Thanks to David Bernstein (Volokh Conspiracy, Jun. 2) for his kind words recommending that people buy my book The Rule of Lawyers, newly out in paperback. Also to Key Monk, who calls it “another good read” (Jun. 1). Reviews of the book, from numerous perspectives, can be found here. Also, we’ve noticed a few more reviews of the book online in addition to those previously noted: Richard R. Forsten, “It’s a Mad, Mad, Mad, Mad World”, In Re: (Delaware State Bar Association), Oct. 2003; “Keeping Up With New Legal Titles”, review by Harvey K. Morrell, 95 Law Library Journal (2003), (PDF)(scroll to p. 588)(“In clear, lucid prose Olson keeps the reader enthralled as he recounts his tales of horror”), and George Leef, “The Learning Curve #145 — Rule of Lawyers: A Feeding Frenzy of National Proportions”, Carolina Journal, May 24, 2004 (“sardonic wit. …a well-researched and deliciously written expose of a serious national problem.”) Evan Schaeffer (Jun. 5) already has sent off for his copy, Paul of Right Side of the Rainbow (Jun. 6) plans to do the same, and you should too (revised and bumped 6/7).

Pennsylvania obstetrics

Consider having your baby somewhere else: hit hard by the state’s malpractice crisis, the “five-county Philadelphia region [lost] 25 percent of its staffed OB beds between 1993 and 2003, according to Delaware Valley Healthcare Council President Andrew Wigglesworth. Within the past 18 to 24 months, he says, the region lost 10 hospital OB departments, including those at MCP, Methodist, Nazareth, Warminster, Mercy Fitzgerald, Episcopal and Elkins Park; while OB services were also lost from hospital closures including City Line, Sacred Heart in Norristown and Community Hospital in Chester.

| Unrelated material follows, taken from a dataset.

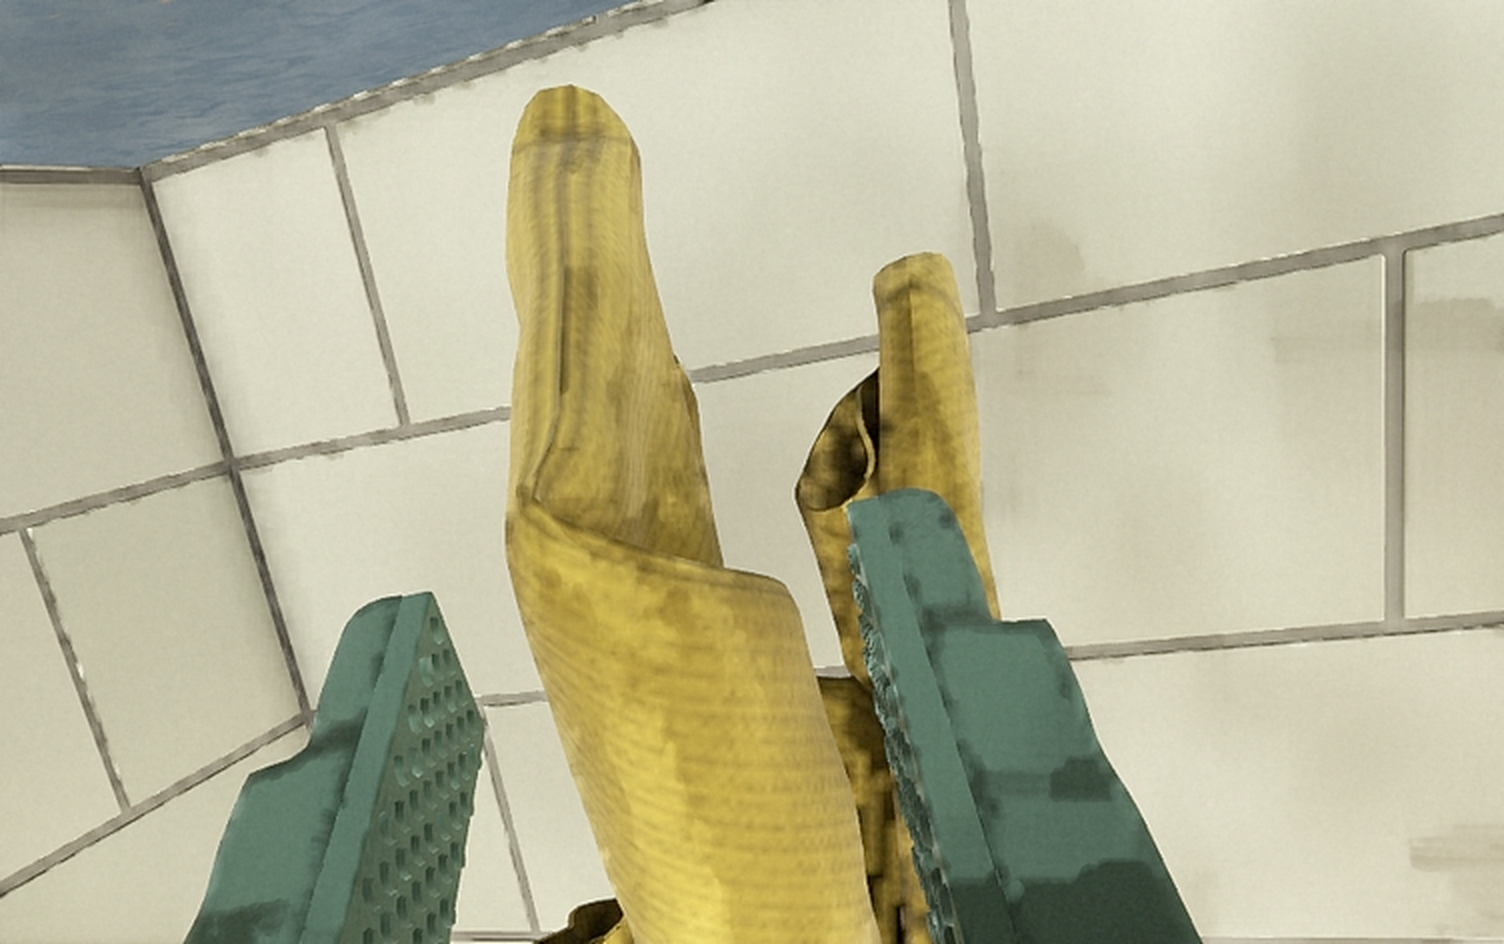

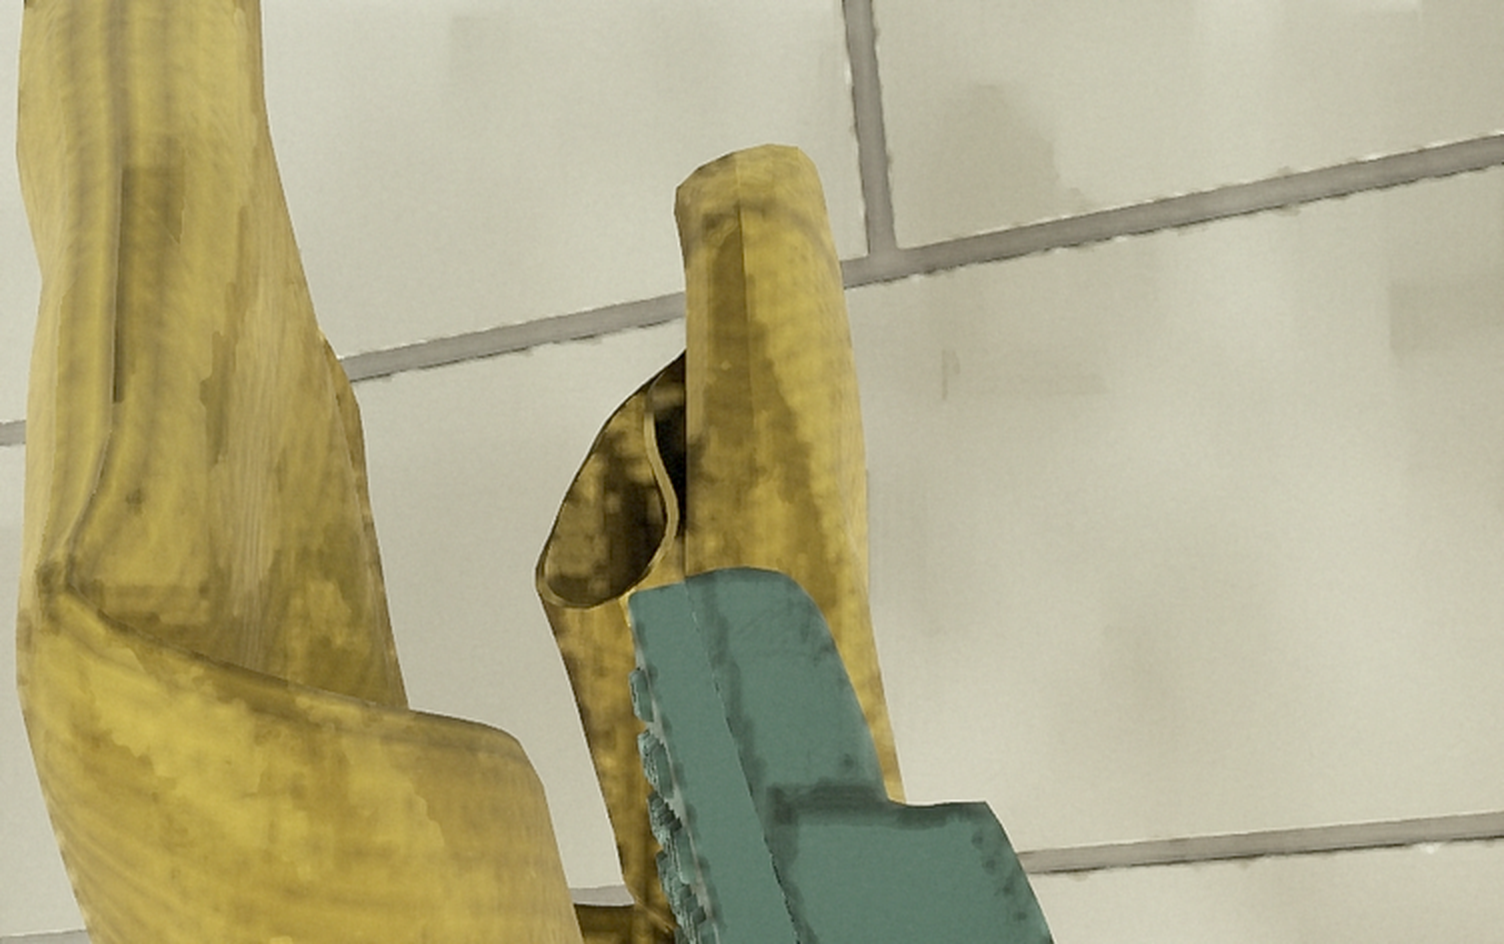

“Liability issues have put extraordinary pressure on OB programs in southeastern Pa., while well over 50 percent of practicing obstetricians in the region, perhaps closer to 75 percent, have become employees whose liability coverage is paid for by hospitals, says Wigglesworth, who adds that the trend toward employed OB status in southeastern Pa. has accelerated over the past three and a half years. ‘It is clear that, without the intervention of hospitals to employ and cover obstetricians in the region, we would have an extraordinary crisis, in terms of availability of OB services,’ he says…

“Wigglesworth [notes] that liability costs alone have approached two-thirds of the reimbursement level. …’Surviving’ OB programs in the region are mostly represented by teaching hospitals, including Hospital of the University of Pennsylvania (HUP), Pennsylvania Hospital, Einstein, Hahnemann, Jefferson and Temple.” (Christopher Guadagnino, “Obstetrician scarcity in Pennsylvania”, Physicians News Digest, May)(via Donna Rovito) (& letter to the editor Aug. 16).